End-of-Mission press releases present IMF staff's preliminary findings following a visit to a country. The views expressed in this statement are those of staff and do not reflect those of the IMF Executive Board. Based on the preliminary findings, staff will prepare a report that, subject to management approval, will be presented to the IMF's Executive Board for discussion and decision about the completion of review.
- IMF staff and the Serbian authorities have reached staff-level agreement on the Second Review under the Fund's Policy Coordination Instrument (PCI) subject to approval by the IMF Executive Board.
- Growth has slowed as the economy has been buffeted by global trade tensions, protests, political uncertainty, and sanctions on the oil company, NIS. Poor agricultural harvests reignited food price pressures, but headline inflation eased in September, reflecting temporary price and margin controls on food and household essentials.
- Serbia's macroeconomic resilience positions the economy well for a rebound of growth once temporary shocks subside. Household spending remains supported by continued gains in disposable income, the banking sector is resilient, foreign exchange reserves are ample, and public debt is low.
- The authorities remain committed to maintaining a fiscal deficit ceiling of 3.0 percent of GDP during 2025-27 and to the special fiscal rules on public wages and pensions. The PCI supports the authorities' efforts to advance fiscal-structural and energy sector reforms.
Belgrade, Serbia: An International Monetary Fund (IMF) mission, led by Ms. Annette Kyobe, visited Belgrade during October 22–30, 2025 to conduct discussions on the Second Review under the Policy Coordination Instrument (PCI). At the end of the discussions, the mission issued the following statement:
"Economic activity has slowed amid both external and domestic challenges. Growth in 2025 is projected at 2.1 percent, reflecting weaker public investment, lower FDI inflows, and weaker consumption. After temporarily rising above the upper bound of the NBS's tolerance band due to higher food prices from poor harvests, headline inflation eased to 2.9 percent in September, reflecting price and margin controls on food and household essentials.

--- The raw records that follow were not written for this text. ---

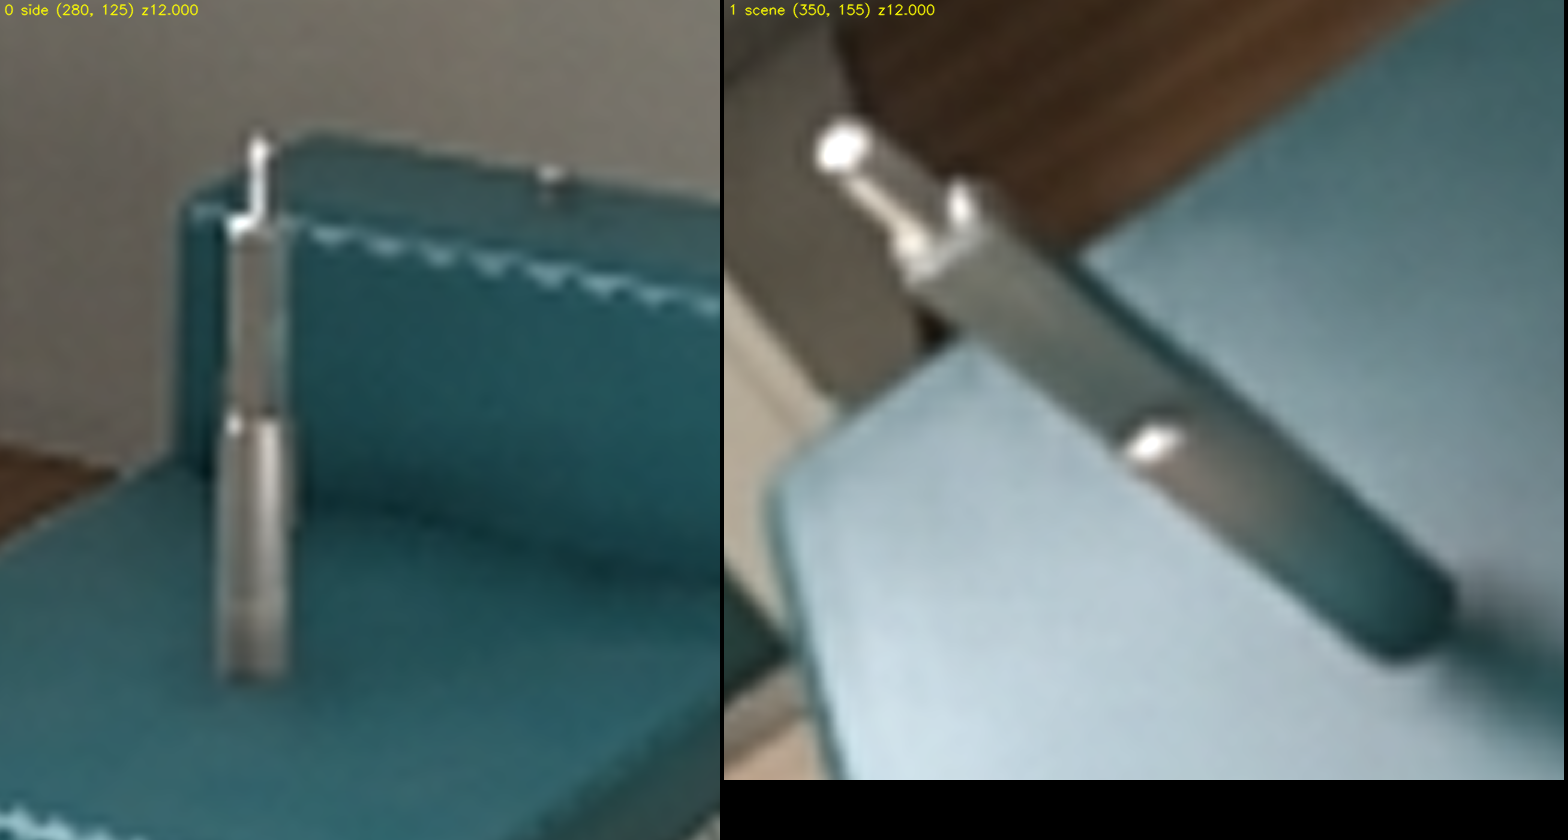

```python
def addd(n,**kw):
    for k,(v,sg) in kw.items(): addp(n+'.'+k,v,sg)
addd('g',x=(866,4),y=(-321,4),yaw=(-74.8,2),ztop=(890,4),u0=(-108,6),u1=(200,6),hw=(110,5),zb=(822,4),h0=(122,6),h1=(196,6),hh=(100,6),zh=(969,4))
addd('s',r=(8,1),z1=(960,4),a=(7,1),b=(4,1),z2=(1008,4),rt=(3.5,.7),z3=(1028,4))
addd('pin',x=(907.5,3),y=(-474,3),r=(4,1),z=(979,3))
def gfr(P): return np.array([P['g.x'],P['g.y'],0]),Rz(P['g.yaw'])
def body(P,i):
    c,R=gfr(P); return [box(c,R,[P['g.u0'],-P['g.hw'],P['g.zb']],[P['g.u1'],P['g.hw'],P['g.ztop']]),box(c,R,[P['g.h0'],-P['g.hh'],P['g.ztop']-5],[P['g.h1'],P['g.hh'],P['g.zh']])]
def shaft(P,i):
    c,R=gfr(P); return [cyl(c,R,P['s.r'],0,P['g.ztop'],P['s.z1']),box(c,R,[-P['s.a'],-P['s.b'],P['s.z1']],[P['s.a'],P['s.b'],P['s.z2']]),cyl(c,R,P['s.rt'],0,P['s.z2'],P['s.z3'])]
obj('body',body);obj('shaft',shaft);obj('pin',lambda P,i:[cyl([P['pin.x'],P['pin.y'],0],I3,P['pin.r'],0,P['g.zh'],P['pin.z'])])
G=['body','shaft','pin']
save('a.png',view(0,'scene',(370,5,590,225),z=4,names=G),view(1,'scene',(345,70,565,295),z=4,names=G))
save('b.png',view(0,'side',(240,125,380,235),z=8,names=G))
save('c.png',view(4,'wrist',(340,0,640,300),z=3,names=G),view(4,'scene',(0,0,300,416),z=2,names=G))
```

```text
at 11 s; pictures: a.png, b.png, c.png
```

Growth is projected to recover to 3 percent in 2026 on continued gains in household disposable income, supportive credit conditions, new manufacturing export capacities, and the resolution of NIS-related energy supply uncertainty. Inflation in 2026 is likely to rise moderately. The current account deficit is projected to widen to around 6 percent of GDP before moderating, and foreign exchange reserves are expected to remain at comfortable levels.
Risks to the outlook are on the downside. A protracted resolution of NIS and domestic political tensions could weaken economic activity. The risks are cushioned by significant fiscal and external buffers, including high foreign exchange reserves and government deposits, a resilient banking sector and moderate public debt.
Maintaining prudent macroeconomic policy is essential to safeguarding credibility while preserving policy space to respond to shocks. The 3.0 percent of GDP ceiling on fiscal deficits—striking an appropriate balance between current spending needs and investments—is a fundamental policy anchor.
The authorities are strengthening public investment management, with further gains achievable through enhanced cost-benefit analyses, fiscal risk assessments, and stronger procurement practices. The authorities are also committed to improving fiscal transparency and are making good progress toward completing Serbia's first tax expenditure report, conducting an actuarial study of the pension system, and publishing additional fiscal data related to mineral resources, state-owned enterprises (SOEs), and municipal finances.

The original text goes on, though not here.